Ia harus terus maju. Kolam itu lebih penting daripada melarikan diri kembali ke kamar dan diracun lagi.
Ia merangkak cepat menuju cahaya gemericik di ujung terowongan. Bau anyir dan melati di sana bercampur dengan bau lumpur segar.
Terowongan itu berakhir di sebuah ruangan kecil dari batu yang gelap dan lembap. Di tengah ruangan itu, ada sebuah kolam batu yang berbentuk seperti rahim, dengan air hitam diam. Di tepi kolam, terukir tulisan Jawa kuno yang tidak bisa ia baca.
Kirana mendekati kolam. Begitu ia melihat ke airnya, ia merasakan kengerian yang dijelaskan dalam memori Laksmi. Airnya bukan bening. (Show, Don't Just Tell: Visualisasi kengerian air kolam.)
Air itu kental dan berwarna merah kecokelatan, seperti darah yang sudah lama mengering. Dan di permukaannya, mengambang banyak kelopak bunga Kamboja, serta bulu-bulu hitam seperti bulu Gendong.
Air Kolam yang Berubah Merah.
Kirana mencengkeram tangan. Ia menekan Penanda di pergelangan kakinya.
...Emas... Leher...
Kunci Emas di Leher Ibu.
Nyi Laras pasti menggunakan kolam ini untuk ritual pemindahan 'inti sari' janin, dan kunci itu adalah kunci yang membuka rahasia terbesar.
"Kirana! Keluar sekarang, Ibu bilang!" Suara Nyi Laras kini sangat dekat.
Kirana melihat sekeliling ruangan batu. Ia harus bersembunyi. Tidak ada tempat. Lalu matanya tertuju pada salah satu batu ukiran di tepi kolam. Ia menyentuh batu itu, dan merasakan dingin yang luar biasa.
Ia memutar batu itu.
Klek!
Di bawah batu itu, ia menemukan sebuah lubang kecil yang mengarah ke dalam dinding. Di dalamnya, tergantung seutas tali rami yang tebal.
"Apa yang kau pegang? Kenapa kau tidak menyahut!?" Pintu terowongan mulai didobrak paksa oleh Nyi Laras.
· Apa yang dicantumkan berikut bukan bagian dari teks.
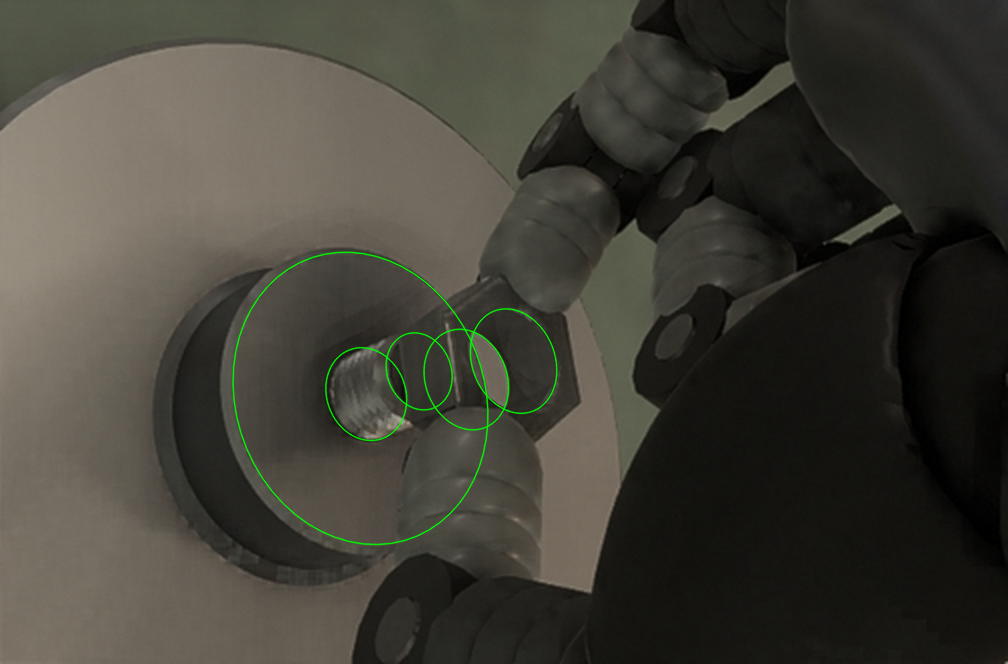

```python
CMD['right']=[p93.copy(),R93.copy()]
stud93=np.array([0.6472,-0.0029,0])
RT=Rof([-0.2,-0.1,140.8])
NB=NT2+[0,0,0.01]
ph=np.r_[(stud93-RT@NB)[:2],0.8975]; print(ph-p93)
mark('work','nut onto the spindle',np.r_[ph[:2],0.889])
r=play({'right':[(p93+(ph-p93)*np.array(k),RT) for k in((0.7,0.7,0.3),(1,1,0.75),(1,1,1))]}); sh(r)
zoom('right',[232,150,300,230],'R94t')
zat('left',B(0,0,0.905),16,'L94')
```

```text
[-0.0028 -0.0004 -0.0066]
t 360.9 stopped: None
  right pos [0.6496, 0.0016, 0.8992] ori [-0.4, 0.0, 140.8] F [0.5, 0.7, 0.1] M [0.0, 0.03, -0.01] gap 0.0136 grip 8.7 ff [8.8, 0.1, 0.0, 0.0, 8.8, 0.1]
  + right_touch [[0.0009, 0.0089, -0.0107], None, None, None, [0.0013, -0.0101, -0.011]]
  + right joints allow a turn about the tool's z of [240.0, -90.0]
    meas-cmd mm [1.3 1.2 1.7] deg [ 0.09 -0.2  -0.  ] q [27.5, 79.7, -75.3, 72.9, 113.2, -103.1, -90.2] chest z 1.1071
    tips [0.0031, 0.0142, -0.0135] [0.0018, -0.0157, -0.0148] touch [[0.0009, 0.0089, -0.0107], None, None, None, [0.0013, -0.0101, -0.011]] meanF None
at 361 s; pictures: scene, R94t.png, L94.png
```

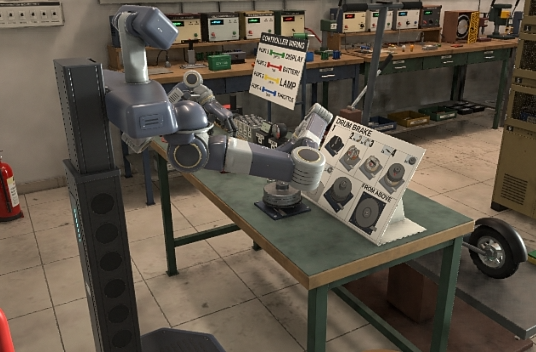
Kirana tidak punya waktu. Ia menarik tali rami itu sekuat tenaga. Tali itu terasa berat, seperti menarik beban mati.
Srett!
Tali itu terlepas dari lubang, dan di ujung tali itu, terikat erat sebuah benda. Itu adalah buku bersampul kulit kusam, berukuran saku, yang sudah menghitam karena kelembapan dan waktu.
Penemuan Buku Harian Kakak petunjuk selanjutnya.